Still, though, INFRA is not without merit, especially in the way it suffuses its spaces with methodical, combat-free pleasures. The game’s achievements track your percentage progress through a level in terms of how many structural deficiencies you have successfully taken note of. Every steam-spewing pipe, rickety bridge, and crumbling bit of concrete is an invitation to whip out your digital camera and snap a photo, upping your count. It is a delightfully obsessive mechanic, one that takes some basic mainstays of past Source engine titles (what’s a Half-Life game without a pipe spewing steam?) and adds its own mechanical twist. INFRA rewards careful attention to the minute details of your environment in a way that far too few games do. It encouraged a very particular way of seeing the world, one that stuck with me as I moved onto other games. (I found myself gratuitously frustrated when Get Even—a game that will feature in a future post—failed to acknowledge how dutifully I photographed every dent and rust patch in its beat-up environs with my in-game camera.)

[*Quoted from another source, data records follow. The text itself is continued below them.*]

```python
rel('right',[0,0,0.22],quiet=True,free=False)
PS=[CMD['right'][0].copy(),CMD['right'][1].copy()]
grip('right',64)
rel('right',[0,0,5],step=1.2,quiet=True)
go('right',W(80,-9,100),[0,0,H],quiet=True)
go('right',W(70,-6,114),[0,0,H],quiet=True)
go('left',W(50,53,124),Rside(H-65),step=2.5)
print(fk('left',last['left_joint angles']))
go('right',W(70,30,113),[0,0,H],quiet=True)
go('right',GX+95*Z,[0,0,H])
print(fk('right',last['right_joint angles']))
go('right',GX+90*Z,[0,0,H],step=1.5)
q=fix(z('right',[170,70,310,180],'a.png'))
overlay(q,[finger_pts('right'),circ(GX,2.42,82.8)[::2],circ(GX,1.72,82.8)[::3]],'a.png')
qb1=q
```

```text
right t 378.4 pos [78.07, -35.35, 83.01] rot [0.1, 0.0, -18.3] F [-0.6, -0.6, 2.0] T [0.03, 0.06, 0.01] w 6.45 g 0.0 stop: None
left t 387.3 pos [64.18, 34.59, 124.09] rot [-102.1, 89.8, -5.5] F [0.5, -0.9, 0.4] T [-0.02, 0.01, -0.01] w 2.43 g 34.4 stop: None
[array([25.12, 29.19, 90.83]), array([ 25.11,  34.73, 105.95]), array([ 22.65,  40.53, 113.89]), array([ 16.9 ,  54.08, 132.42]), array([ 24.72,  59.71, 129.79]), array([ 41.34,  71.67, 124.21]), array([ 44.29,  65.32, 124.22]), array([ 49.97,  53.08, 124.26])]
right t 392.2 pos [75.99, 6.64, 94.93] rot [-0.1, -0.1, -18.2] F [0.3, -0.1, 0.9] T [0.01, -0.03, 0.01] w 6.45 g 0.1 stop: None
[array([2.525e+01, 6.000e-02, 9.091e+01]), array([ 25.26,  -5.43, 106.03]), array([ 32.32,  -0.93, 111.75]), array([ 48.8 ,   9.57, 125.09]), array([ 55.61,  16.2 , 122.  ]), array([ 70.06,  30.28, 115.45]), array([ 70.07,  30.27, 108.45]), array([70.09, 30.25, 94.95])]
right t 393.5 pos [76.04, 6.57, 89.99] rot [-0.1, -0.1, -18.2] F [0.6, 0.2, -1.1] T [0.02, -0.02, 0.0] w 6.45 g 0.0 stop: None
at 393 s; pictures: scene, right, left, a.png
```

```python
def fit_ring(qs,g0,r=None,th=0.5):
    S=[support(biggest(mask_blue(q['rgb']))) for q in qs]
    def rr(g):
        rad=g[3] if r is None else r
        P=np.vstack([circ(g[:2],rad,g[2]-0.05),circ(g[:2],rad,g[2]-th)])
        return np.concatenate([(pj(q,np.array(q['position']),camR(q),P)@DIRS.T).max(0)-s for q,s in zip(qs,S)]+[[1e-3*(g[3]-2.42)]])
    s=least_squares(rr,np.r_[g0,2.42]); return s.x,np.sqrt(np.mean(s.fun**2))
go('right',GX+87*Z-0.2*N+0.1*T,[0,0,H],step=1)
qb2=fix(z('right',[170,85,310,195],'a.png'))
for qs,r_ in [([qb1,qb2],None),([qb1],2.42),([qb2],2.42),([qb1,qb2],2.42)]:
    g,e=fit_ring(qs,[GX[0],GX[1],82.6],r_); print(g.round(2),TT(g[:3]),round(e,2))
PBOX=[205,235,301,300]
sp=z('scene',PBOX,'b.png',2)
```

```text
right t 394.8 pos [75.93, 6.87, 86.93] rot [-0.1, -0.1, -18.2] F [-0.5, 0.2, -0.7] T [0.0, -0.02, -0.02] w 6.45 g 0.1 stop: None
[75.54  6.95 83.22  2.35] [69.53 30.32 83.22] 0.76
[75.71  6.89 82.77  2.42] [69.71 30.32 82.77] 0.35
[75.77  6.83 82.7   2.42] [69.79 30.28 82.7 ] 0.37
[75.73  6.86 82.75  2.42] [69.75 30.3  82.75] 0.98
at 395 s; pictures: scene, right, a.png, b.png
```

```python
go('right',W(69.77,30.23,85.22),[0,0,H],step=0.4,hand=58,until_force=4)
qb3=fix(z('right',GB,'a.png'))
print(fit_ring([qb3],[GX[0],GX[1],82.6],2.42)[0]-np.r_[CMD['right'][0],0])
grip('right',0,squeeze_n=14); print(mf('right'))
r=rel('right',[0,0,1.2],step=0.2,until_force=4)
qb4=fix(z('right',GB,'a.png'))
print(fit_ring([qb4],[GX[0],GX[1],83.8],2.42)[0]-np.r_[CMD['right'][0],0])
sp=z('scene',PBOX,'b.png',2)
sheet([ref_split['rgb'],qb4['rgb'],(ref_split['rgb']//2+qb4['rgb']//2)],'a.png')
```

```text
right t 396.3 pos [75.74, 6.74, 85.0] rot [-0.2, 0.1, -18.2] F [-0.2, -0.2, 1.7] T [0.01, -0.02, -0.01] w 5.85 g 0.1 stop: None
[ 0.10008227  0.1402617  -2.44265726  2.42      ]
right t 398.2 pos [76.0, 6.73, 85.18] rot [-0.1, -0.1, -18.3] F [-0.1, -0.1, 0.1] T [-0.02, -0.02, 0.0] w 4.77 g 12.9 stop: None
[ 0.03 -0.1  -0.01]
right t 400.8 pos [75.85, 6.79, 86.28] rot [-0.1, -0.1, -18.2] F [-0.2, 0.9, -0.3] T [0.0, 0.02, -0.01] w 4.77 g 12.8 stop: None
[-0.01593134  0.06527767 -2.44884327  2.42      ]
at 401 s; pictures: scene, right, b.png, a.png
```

INFRA is available for Windows on Steam.
A Mortician’s Tale
(Laundry Bear, released October 18)
This game got a fair amount of buzz since its release, probably more so than anything else in this entry. Basically, it’s Trama Center, except you don’t have to worry about killing your patient, because they’re already dead. Without the ticking clock and serious taxation of your fine motor skills, the game is a muted and methodical affair, with a lot of emphasis placed on how death-work is emotional labor as much as it is medical or cosmetic.
It’s a slight little thing, coming in in at under an hour—and that includes a full-on character arc, in which our titular mortician grows tired of the money-grubbing ways of her corporate employers and decides to start her own business. (So, basically … it’s Diner Dash? With cadavers?) It’s the perfect length for what it is, though, keeping its sights on the basic emotional contours of the business of death without extending itself into either rote busywork or artificially-manufactured challenge. It was an interesting design decision to keep displaying step-by-step instructions during each and every body-preparation, even after you had familiarized yourself with the basic types. It runs the risk of making the entire game feel like an extended tutorial, yes. But in purposefully removing any hint of challenge—the only thing that could be remotely “hard” about the game is having to remember the sequence of steps, and there’s no need to do that with the instructions there—A Mortician’s Tale makes sure that we’re in a more meditative state, thinking about what it means to present the dead for the living one last time.
A Mortician’s Tale is available for Windows, macOS, and Linux on itch (DRM-free), on the Humble Store, and on Steam.